Ok,I am now sufficiently confused with these off topic comments to request clarification. When I say "l*a*b" mode I am talking about that menu choice in ps - another choice is RGB and another choice is indexed color. My understanding is that pro photo , adobeRGB, and sRGB are colorspaces that only apply to RGB color. Why they have different gammas is not clear to me. Do we also speak of gamma with Lab mode, indexed color, etc?
RGB color spaces are defined by the relationship of their primary colors to 1931 CIE XYZ, and the nature of their non-linearity, if they have one. Their primaries are specified by a 3x3 matrix which, when multiplied by a color in XYZ (which is linear), yields the same color in the RGB color space before the non-linearity is applied. The convention in RGB color is to apply the same non-linearity to all three color planes. If there is no nonliterary, an RGB color space is called a
linear RGB space. Another way to say the same thing is that the gamma is one. The nonlinearities of common RGB spaces often are not pure power laws, but have a linear portion near zero. We photographers can safely ignore that nicety almost all the time, and just refer to the non-linearity by the number in the power law. Back in the dim past of photography and video, RGB color spaces were defined in terms of real monitors, so that the colors in an analog or data stream encoded in a particular monitor space would display properly on a monitor whose native space was that one.
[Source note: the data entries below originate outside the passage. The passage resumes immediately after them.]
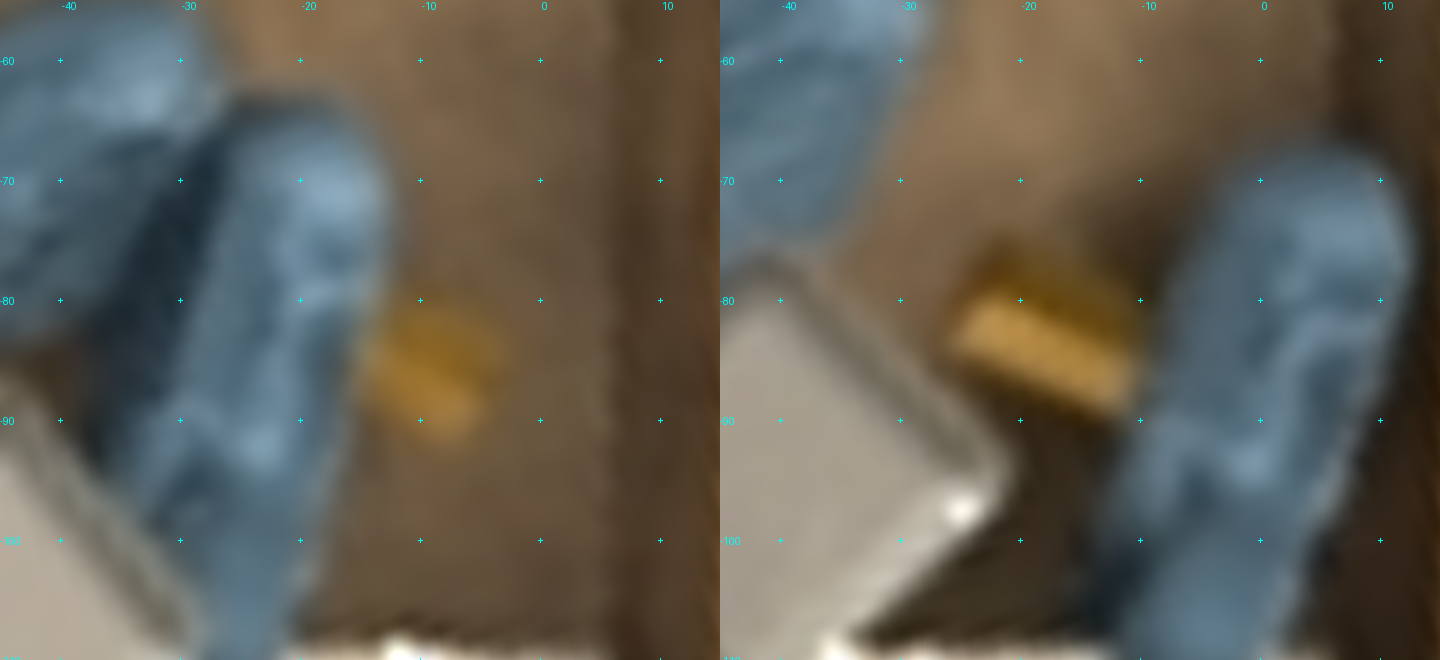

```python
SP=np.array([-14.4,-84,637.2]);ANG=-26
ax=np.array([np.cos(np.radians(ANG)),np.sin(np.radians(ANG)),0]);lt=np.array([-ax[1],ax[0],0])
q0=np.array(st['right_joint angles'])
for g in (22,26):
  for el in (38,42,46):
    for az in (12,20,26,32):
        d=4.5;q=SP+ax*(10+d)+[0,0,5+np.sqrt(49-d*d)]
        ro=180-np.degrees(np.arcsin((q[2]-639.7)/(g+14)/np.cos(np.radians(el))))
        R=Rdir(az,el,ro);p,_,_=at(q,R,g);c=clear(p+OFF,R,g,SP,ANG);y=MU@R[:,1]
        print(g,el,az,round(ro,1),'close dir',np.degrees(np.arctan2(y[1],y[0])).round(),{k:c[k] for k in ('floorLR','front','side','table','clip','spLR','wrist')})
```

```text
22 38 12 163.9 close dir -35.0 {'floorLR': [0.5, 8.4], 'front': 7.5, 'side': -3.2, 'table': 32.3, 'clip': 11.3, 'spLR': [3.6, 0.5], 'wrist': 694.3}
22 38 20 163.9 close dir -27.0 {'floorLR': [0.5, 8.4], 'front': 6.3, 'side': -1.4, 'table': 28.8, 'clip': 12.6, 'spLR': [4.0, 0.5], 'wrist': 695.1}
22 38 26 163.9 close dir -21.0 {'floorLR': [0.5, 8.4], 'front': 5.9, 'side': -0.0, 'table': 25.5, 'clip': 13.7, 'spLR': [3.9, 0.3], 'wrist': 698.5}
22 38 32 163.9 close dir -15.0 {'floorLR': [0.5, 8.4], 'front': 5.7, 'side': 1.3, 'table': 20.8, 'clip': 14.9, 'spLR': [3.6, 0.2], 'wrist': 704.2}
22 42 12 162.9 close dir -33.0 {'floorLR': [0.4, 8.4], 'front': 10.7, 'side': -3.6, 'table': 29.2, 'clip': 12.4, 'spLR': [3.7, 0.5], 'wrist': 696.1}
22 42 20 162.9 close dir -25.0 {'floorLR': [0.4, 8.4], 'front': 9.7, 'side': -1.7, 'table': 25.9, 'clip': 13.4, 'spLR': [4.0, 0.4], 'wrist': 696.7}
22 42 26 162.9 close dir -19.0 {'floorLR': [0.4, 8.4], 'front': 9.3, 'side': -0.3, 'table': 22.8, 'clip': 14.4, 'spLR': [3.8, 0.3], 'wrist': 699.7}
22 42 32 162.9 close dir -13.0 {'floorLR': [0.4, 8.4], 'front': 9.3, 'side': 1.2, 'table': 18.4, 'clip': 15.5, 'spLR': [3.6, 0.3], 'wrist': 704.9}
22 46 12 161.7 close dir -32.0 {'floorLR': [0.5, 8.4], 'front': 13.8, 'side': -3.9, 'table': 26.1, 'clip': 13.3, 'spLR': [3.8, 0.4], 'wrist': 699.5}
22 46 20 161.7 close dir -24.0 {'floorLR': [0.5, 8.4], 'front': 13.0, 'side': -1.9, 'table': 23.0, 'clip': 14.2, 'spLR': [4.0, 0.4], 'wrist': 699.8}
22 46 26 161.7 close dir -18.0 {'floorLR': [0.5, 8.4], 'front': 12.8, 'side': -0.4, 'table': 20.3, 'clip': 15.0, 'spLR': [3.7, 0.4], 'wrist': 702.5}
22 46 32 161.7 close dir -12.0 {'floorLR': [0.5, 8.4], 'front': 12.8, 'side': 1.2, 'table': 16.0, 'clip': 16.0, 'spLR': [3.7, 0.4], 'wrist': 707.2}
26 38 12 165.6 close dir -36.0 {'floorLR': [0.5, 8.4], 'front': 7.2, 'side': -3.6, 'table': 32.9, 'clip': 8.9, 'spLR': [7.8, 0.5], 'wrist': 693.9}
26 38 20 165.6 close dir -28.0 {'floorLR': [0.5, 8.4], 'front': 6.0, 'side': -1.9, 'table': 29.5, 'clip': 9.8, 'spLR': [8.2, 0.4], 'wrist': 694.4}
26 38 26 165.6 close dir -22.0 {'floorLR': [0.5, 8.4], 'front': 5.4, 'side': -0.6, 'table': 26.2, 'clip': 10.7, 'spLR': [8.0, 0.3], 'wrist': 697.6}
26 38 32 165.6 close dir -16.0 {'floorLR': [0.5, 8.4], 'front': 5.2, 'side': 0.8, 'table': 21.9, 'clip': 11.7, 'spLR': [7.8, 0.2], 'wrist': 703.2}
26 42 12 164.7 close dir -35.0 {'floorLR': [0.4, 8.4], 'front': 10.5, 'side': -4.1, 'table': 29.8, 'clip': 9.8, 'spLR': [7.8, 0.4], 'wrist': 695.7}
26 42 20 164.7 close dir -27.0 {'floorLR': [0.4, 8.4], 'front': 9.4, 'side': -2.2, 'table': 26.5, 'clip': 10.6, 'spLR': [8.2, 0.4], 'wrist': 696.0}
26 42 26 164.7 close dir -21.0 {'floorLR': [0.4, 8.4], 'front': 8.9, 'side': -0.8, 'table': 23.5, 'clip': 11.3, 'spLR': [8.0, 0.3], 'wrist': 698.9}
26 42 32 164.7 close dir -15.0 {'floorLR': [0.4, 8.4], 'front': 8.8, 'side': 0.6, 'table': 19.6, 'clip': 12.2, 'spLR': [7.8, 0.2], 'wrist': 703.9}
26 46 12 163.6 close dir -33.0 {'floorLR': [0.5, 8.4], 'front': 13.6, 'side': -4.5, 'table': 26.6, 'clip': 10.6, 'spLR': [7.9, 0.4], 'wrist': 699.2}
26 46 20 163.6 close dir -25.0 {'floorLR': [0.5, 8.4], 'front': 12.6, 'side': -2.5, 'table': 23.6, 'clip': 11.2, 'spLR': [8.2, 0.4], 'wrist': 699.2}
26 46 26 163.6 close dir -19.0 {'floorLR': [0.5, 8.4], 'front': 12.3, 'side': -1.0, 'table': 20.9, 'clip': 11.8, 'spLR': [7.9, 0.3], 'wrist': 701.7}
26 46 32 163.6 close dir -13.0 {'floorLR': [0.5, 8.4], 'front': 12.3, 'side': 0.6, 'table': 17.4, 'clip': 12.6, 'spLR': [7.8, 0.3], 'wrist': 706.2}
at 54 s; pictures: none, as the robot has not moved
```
Because of this, we refer quaintly to gamma in the inverse of what would normally make sense. When we cay that a file is encoded in a RGB space with a gamma of 2.2, we really mean that it is encoded such that
it will display properly on a physical or mathematical monitor with a gamma of 2.2. To get from linear, say R, to R with a gamma of 2.2, assuming R is in the range [0,1], we raise the linear values to the power of 1/2.2 or 0.454545. To get back to linear, we raise the encoded values to the power 2.2.
With modern color management, the colors in RGB files are encoded for abstract, ideal monitors. Some of these monitors are pure mathematical constructs, and can never be created. An example is ProPhotoRGB, which has two physically unreliable primaries. Gamma compressed RGB just happens to be a convenient way to encode color, and an efficient one with gammas between say, 1.8 and 4, since the human's response to varying light intensity under some laboratory conditions goes approximately as the cube root of the light intensity, so files encoded in that range of gamma don't waste a lot of space on distinctions that don't make much difference to humans, unless they have extreme primaries like ProPhotoRGB.
You need to understand the gamma of an RGB file only if you're planning on looking closely at the histogram. The choice is usually between 1.8 and 2.2, the most common gammas for RGB encodings. If you're interested, I can compute some histograms for files encoded with various gammas, and you can see how that works. If your looking at L*'s histogram in Photoshop be aware that it has power law scaling very like that of each of the three planes in an RGB image. 18% gray is in the middle (right in the middle with the twist on the power lab that the CIE specified for L*; if it were a pure 1/3 power law, 18% gray would map to L* =~ 56), for example, not on the left as you'd find in a linear representation. We don't speak of gamma when we talk about Lab, because the non-linearity is always the same, unlike RGB color spaces, which can have different non-linearities.
You brought up indexed color. The indices don't have gamma, but the indices point to tables that convert them to RGB triplets in some RGB color space. From then on, it's as if the images were directly encoded in that space, which does have a gamma, and primaries, and a white point. Let me know if you need more explanation on that point, This post is getting long and my hands are tired.